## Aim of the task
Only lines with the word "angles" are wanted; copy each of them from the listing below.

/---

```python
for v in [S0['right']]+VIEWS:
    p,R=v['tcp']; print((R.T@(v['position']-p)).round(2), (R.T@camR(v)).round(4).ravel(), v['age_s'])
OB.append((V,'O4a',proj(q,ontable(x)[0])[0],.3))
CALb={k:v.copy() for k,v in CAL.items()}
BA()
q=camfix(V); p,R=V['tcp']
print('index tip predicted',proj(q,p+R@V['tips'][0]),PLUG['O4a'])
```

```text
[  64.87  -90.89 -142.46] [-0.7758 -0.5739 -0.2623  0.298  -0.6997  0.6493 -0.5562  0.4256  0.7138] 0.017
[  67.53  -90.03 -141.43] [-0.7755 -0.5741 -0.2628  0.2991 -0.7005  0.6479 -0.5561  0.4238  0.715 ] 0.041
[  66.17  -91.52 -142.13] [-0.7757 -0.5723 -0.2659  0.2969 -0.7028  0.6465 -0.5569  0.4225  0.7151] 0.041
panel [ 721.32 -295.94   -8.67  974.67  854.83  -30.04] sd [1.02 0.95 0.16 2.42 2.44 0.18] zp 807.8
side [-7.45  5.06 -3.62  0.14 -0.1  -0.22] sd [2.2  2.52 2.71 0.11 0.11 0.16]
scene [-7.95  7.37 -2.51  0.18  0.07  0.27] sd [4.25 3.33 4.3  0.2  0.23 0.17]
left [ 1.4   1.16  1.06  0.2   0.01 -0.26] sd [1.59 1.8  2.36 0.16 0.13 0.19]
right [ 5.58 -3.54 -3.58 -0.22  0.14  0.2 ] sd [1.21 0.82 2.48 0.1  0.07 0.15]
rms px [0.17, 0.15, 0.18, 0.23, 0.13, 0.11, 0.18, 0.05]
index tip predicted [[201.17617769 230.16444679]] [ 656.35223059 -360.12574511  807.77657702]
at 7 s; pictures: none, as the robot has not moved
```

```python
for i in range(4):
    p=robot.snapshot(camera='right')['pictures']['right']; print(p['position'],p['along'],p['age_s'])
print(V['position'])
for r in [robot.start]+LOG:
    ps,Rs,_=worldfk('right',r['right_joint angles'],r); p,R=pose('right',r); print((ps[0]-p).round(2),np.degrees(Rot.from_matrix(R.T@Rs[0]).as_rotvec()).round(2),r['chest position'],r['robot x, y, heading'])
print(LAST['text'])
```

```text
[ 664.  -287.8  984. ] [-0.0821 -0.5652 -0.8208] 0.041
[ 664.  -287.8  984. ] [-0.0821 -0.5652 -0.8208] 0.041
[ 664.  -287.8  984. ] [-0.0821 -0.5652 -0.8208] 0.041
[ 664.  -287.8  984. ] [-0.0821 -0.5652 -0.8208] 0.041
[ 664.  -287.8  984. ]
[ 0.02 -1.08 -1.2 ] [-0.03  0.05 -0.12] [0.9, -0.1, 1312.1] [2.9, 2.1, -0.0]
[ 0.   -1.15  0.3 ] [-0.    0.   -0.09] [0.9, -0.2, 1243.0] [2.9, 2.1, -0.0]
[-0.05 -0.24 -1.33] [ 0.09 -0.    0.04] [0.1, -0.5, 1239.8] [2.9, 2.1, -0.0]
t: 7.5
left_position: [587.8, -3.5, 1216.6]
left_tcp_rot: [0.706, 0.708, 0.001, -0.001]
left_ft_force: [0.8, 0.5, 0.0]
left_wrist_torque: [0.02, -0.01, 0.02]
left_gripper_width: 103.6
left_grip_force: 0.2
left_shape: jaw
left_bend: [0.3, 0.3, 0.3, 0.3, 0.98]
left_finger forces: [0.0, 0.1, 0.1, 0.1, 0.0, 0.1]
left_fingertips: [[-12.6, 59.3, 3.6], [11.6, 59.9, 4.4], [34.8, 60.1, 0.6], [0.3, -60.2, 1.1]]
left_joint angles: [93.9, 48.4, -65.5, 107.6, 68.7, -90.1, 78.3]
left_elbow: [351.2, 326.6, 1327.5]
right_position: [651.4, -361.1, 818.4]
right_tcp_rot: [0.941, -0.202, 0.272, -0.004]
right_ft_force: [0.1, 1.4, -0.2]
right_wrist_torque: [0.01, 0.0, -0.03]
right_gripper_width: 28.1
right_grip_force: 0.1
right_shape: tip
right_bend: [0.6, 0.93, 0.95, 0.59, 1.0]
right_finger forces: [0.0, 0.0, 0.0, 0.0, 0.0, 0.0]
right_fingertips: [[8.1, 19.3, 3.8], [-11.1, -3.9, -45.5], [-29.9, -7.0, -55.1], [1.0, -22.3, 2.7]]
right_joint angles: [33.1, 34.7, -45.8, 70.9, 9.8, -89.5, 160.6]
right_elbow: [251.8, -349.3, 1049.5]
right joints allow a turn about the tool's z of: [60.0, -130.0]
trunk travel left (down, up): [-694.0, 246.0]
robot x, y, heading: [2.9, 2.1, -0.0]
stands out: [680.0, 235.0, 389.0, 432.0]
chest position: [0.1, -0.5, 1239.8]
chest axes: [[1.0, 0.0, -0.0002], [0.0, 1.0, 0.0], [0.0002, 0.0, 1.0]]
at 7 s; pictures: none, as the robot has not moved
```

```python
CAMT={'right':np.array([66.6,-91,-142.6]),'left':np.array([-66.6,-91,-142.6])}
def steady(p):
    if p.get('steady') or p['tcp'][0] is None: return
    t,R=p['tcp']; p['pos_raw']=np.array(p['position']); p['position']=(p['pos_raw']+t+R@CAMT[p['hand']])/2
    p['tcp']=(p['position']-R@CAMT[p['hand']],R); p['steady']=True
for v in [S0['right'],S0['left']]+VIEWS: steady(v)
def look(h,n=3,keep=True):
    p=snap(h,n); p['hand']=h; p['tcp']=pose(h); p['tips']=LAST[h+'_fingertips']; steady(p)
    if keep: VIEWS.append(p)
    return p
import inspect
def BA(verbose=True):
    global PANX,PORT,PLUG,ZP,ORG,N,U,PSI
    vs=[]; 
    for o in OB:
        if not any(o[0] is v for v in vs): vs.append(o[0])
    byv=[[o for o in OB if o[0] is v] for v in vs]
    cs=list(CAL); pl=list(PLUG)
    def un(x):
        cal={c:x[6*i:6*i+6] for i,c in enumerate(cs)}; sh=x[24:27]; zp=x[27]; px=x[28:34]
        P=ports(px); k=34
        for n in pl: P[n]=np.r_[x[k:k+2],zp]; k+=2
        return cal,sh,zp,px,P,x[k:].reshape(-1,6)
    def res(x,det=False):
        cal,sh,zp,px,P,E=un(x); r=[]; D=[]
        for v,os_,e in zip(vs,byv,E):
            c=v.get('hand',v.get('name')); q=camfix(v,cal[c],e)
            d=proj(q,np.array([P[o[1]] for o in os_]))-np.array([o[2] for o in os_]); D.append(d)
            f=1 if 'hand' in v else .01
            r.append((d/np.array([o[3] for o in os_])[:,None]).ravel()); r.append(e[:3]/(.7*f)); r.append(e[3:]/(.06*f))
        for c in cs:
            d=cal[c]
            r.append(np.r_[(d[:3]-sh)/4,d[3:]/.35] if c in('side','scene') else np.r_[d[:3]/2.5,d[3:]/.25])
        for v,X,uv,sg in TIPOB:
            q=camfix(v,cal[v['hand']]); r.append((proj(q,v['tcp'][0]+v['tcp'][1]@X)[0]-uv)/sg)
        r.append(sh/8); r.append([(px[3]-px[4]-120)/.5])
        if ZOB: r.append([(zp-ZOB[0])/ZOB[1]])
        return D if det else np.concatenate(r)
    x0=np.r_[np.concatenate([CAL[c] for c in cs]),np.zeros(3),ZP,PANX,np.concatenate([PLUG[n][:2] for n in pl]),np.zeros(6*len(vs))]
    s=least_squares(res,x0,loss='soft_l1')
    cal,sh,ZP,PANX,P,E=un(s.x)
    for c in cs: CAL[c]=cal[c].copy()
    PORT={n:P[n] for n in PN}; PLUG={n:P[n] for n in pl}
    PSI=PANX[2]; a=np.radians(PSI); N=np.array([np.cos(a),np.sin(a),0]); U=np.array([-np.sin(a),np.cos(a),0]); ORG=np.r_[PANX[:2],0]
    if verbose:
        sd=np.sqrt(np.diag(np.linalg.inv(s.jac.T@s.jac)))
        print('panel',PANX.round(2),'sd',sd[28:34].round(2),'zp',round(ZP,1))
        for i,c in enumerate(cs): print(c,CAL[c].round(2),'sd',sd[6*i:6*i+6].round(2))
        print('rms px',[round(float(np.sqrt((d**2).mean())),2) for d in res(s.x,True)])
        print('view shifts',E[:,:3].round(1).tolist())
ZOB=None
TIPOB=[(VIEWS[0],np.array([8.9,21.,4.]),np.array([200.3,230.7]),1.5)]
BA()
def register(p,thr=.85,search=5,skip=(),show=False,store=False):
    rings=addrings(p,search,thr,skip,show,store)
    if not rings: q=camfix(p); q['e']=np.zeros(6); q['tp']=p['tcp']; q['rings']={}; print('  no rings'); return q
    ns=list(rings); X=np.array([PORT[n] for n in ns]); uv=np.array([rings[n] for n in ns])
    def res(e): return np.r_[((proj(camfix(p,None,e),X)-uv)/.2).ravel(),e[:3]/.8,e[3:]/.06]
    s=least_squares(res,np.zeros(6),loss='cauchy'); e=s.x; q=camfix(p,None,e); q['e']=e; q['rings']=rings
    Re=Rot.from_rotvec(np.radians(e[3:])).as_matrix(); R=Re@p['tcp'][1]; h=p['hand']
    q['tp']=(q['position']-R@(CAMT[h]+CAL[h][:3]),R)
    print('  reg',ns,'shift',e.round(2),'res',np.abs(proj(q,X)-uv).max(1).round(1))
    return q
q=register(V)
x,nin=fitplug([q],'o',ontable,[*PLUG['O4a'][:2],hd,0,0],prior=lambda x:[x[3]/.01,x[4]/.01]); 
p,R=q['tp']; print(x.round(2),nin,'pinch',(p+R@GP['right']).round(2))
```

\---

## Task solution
    ps,Rs,_=worldfk('right',r['right_joint angles'],r); p,R=pose('right',r); print((ps[0]-p).round(2),np.degrees(Rot.from_matrix(R.T@Rs[0]).as_rotvec()).round(2),r['chest position'],r['robot x, y, heading'])
left_joint angles: [93.9, 48.4, -65.5, 107.6, 68.7, -90.1, 78.3]
right_joint angles: [33.1, 34.7, -45.8, 70.9, 9.8, -89.5, 160.6]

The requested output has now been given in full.